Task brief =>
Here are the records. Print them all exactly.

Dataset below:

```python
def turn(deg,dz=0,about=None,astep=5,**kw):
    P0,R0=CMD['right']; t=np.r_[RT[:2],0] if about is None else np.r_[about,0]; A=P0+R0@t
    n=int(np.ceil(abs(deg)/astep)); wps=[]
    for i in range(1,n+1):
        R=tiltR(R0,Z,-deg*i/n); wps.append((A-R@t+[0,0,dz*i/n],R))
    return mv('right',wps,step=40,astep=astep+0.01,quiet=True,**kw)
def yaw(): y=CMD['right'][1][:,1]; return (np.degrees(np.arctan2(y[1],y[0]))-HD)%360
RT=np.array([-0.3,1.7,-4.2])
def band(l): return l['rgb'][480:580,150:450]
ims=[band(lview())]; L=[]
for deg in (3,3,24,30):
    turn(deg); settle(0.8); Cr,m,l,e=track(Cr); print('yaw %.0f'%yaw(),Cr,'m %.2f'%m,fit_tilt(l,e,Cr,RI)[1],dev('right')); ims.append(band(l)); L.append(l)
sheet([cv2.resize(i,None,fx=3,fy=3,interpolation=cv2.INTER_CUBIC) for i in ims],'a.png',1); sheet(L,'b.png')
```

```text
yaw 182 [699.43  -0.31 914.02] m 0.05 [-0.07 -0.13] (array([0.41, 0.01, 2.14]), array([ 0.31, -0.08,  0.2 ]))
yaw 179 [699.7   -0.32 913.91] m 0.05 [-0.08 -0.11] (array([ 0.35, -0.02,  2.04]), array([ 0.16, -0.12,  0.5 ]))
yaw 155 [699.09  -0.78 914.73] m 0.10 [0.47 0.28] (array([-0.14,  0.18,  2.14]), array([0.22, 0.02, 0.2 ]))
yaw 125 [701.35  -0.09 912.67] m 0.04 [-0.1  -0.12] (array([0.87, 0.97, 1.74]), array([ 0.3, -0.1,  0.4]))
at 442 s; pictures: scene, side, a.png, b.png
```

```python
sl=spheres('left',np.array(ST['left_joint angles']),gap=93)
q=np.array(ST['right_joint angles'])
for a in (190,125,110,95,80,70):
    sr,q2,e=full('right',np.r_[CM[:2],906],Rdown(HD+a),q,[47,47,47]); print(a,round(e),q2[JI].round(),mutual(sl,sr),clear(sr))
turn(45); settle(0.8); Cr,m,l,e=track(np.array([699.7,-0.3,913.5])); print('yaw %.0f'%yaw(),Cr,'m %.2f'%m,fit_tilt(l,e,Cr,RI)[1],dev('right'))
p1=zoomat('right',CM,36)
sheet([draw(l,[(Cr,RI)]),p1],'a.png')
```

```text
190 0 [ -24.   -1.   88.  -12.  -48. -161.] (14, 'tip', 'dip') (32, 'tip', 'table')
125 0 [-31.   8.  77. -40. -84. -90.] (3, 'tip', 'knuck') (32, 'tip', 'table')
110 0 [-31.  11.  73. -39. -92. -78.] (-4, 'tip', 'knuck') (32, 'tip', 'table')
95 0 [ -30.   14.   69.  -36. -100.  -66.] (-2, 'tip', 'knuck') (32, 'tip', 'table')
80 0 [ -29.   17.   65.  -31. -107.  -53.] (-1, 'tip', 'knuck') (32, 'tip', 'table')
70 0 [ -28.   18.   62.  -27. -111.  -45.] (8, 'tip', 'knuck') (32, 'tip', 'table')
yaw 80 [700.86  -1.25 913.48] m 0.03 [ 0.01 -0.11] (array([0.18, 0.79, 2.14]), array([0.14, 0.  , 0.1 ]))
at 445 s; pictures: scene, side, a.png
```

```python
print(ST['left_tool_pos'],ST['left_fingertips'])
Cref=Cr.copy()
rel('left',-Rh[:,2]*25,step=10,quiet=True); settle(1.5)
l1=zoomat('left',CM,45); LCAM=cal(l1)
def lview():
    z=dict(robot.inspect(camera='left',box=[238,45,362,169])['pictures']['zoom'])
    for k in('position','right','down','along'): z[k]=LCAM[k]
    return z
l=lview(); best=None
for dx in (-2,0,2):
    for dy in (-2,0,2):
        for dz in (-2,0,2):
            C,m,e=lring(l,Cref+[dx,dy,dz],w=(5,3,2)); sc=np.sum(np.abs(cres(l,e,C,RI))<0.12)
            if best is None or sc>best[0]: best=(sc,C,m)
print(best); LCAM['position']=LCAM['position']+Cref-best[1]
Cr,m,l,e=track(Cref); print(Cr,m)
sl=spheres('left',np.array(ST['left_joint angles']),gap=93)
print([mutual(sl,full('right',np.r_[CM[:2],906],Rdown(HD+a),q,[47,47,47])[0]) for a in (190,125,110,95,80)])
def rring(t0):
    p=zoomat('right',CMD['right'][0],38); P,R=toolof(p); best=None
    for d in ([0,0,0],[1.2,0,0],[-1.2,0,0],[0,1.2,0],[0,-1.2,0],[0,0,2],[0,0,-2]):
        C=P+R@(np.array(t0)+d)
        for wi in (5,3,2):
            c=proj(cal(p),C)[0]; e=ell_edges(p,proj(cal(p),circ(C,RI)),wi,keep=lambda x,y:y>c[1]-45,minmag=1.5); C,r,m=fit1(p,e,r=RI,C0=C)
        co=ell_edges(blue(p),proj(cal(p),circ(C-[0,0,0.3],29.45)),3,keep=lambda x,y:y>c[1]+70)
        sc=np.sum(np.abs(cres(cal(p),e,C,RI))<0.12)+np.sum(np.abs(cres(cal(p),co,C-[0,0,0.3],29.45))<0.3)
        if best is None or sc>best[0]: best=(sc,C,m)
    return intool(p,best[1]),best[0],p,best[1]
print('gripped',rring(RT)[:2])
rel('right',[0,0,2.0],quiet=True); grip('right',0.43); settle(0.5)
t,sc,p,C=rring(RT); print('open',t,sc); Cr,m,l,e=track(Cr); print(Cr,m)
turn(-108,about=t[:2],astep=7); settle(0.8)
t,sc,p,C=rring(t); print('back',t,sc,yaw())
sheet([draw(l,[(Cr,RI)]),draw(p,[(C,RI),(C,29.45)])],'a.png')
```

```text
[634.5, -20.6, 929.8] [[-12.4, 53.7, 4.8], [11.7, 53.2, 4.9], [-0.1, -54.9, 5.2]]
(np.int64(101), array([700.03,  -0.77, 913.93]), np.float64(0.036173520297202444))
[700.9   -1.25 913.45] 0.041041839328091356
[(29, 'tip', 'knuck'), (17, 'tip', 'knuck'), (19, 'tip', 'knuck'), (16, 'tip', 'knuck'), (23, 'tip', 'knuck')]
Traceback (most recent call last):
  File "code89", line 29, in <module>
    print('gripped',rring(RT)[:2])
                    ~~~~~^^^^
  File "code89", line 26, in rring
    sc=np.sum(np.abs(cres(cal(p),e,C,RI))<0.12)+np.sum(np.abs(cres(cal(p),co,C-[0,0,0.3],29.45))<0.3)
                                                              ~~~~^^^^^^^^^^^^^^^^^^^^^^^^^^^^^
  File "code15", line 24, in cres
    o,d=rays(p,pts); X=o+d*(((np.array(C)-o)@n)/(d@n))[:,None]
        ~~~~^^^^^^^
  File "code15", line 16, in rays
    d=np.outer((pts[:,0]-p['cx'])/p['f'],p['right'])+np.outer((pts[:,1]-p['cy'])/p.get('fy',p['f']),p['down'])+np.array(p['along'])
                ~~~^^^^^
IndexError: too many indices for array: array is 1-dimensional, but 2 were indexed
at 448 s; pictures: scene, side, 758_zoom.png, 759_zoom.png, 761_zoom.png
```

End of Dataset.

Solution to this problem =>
```python
def turn(deg,dz=0,about=None,astep=5,**kw):
    P0,R0=CMD['right']; t=np.r_[RT[:2],0] if about is None else np.r_[about,0]; A=P0+R0@t
    n=int(np.ceil(abs(deg)/astep)); wps=[]
    for i in range(1,n+1):
        R=tiltR(R0,Z,-deg*i/n); wps.append((A-R@t+[0,0,dz*i/n],R))
    return mv('right',wps,step=40,astep=astep+0.01,quiet=True,**kw)
def yaw(): y=CMD['right'][1][:,1]; return (np.degrees(np.arctan2(y[1],y[0]))-HD)%360
RT=np.array([-0.3,1.7,-4.2])
def band(l): return l['rgb'][480:580,150:450]
ims=[band(lview())]; L=[]
for deg in (3,3,24,30):
    turn(deg); settle(0.8); Cr,m,l,e=track(Cr); print('yaw %.0f'%yaw(),Cr,'m %.2f'%m,fit_tilt(l,e,Cr,RI)[1],dev('right')); ims.append(band(l)); L.append(l)
sheet([cv2.resize(i,None,fx=3,fy=3,interpolation=cv2.INTER_CUBIC) for i in ims],'a.png',1); sheet(L,'b.png')
```

```text
yaw 182 [699.43  -0.31 914.02] m 0.05 [-0.07 -0.13] (array([0.41, 0.01, 2.14]), array([ 0.31, -0.08,  0.2 ]))
yaw 179 [699.7   -0.32 913.91] m 0.05 [-0.08 -0.11] (array([ 0.35, -0.02,  2.04]), array([ 0.16, -0.12,  0.5 ]))
yaw 155 [699.09  -0.78 914.73] m 0.10 [0.47 0.28] (array([-0.14,  0.18,  2.14]), array([0.22, 0.02, 0.2 ]))
yaw 125 [701.35  -0.09 912.67] m 0.04 [-0.1  -0.12] (array([0.87, 0.97, 1.74]), array([ 0.3, -0.1,  0.4]))
at 442 s; pictures: scene, side, a.png, b.png
```

```python
sl=spheres('left',np.array(ST['left_joint angles']),gap=93)
q=np.array(ST['right_joint angles'])
for a in (190,125,110,95,80,70):
    sr,q2,e=full('right',np.r_[CM[:2],906],Rdown(HD+a),q,[47,47,47]); print(a,round(e),q2[JI].round(),mutual(sl,sr),clear(sr))
turn(45); settle(0.8); Cr,m,l,e=track(np.array([699.7,-0.3,913.5])); print('yaw %.0f'%yaw(),Cr,'m %.2f'%m,fit_tilt(l,e,Cr,RI)[1],dev('right'))
p1=zoomat('right',CM,36)
sheet([draw(l,[(Cr,RI)]),p1],'a.png')
```

```text
190 0 [ -24.   -1.   88.  -12.  -48. -161.] (14, 'tip', 'dip') (32, 'tip', 'table')
125 0 [-31.   8.  77. -40. -84. -90.] (3, 'tip', 'knuck') (32, 'tip', 'table')
110 0 [-31.  11.  73. -39. -92. -78.] (-4, 'tip', 'knuck') (32, 'tip', 'table')
95 0 [ -30.   14.   69.  -36. -100.  -66.] (-2, 'tip', 'knuck') (32, 'tip', 'table')
80 0 [ -29.   17.   65.  -31. -107.  -53.] (-1, 'tip', 'knuck') (32, 'tip', 'table')
70 0 [ -28.   18.   62.  -27. -111.  -45.] (8, 'tip', 'knuck') (32, 'tip', 'table')
yaw 80 [700.86  -1.25 913.48] m 0.03 [ 0.01 -0.11] (array([0.18, 0.79, 2.14]), array([0.14, 0.  , 0.1 ]))
at 445 s; pictures: scene, side, a.png
```

```python
print(ST['left_tool_pos'],ST['left_fingertips'])
Cref=Cr.copy()
rel('left',-Rh[:,2]*25,step=10,quiet=True); settle(1.5)
l1=zoomat('left',CM,45); LCAM=cal(l1)
def lview():
    z=dict(robot.inspect(camera='left',box=[238,45,362,169])['pictures']['zoom'])
    for k in('position','right','down','along'): z[k]=LCAM[k]
    return z
l=lview(); best=None
for dx in (-2,0,2):
    for dy in (-2,0,2):
        for dz in (-2,0,2):
            C,m,e=lring(l,Cref+[dx,dy,dz],w=(5,3,2)); sc=np.sum(np.abs(cres(l,e,C,RI))<0.12)
            if best is None or sc>best[0]: best=(sc,C,m)
print(best); LCAM['position']=LCAM['position']+Cref-best[1]
Cr,m,l,e=track(Cref); print(Cr,m)
sl=spheres('left',np.array(ST['left_joint angles']),gap=93)
print([mutual(sl,full('right',np.r_[CM[:2],906],Rdown(HD+a),q,[47,47,47])[0]) for a in (190,125,110,95,80)])
def rring(t0):
    p=zoomat('right',CMD['right'][0],38); P,R=toolof(p); best=None
    for d in ([0,0,0],[1.2,0,0],[-1.2,0,0],[0,1.2,0],[0,-1.2,0],[0,0,2],[0,0,-2]):
        C=P+R@(np.array(t0)+d)
        for wi in (5,3,2):
            c=proj(cal(p),C)[0]; e=ell_edges(p,proj(cal(p),circ(C,RI)),wi,keep=lambda x,y:y>c[1]-45,minmag=1.5); C,r,m=fit1(p,e,r=RI,C0=C)
        co=ell_edges(blue(p),proj(cal(p),circ(C-[0,0,0.3],29.45)),3,keep=lambda x,y:y>c[1]+70)
        sc=np.sum(np.abs(cres(cal(p),e,C,RI))<0.12)+np.sum(np.abs(cres(cal(p),co,C-[0,0,0.3],29.45))<0.3)
        if best is None or sc>best[0]: best=(sc,C,m)
    return intool(p,best[1]),best[0],p,best[1]
print('gripped',rring(RT)[:2])
rel('right',[0,0,2.0],quiet=True); grip('right',0.43); settle(0.5)
t,sc,p,C=rring(RT); print('open',t,sc); Cr,m,l,e=track(Cr); print(Cr,m)
turn(-108,about=t[:2],astep=7); settle(0.8)
t,sc,p,C=rring(t); print('back',t,sc,yaw())
sheet([draw(l,[(Cr,RI)]),draw(p,[(C,RI),(C,29.45)])],'a.png')
```

```text
[634.5, -20.6, 929.8] [[-12.4, 53.7, 4.8], [11.7, 53.2, 4.9], [-0.1, -54.9, 5.2]]
(np.int64(101), array([700.03,  -0.77, 913.93]), np.float64(0.036173520297202444))
[700.9   -1.25 913.45] 0.041041839328091356
[(29, 'tip', 'knuck'), (17, 'tip', 'knuck'), (19, 'tip', 'knuck'), (16, 'tip', 'knuck'), (23, 'tip', 'knuck')]
Traceback (most recent call last):
  File "code89", line 29, in <module>
    print('gripped',rring(RT)[:2])
                    ~~~~~^^^^
  File "code89", line 26, in rring
    sc=np.sum(np.abs(cres(cal(p),e,C,RI))<0.12)+np.sum(np.abs(cres(cal(p),co,C-[0,0,0.3],29.45))<0.3)
                                                              ~~~~^^^^^^^^^^^^^^^^^^^^^^^^^^^^^
  File "code15", line 24, in cres
    o,d=rays(p,pts); X=o+d*(((np.array(C)-o)@n)/(d@n))[:,None]
        ~~~~^^^^^^^
  File "code15", line 16, in rays
    d=np.outer((pts[:,0]-p['cx'])/p['f'],p['right'])+np.outer((pts[:,1]-p['cy'])/p.get('fy',p['f']),p['down'])+np.array(p['along'])
                ~~~^^^^^
IndexError: too many indices for array: array is 1-dimensional, but 2 were indexed
at 448 s; pictures: scene, side, 758_zoom.png, 759_zoom.png, 761_zoom.png
```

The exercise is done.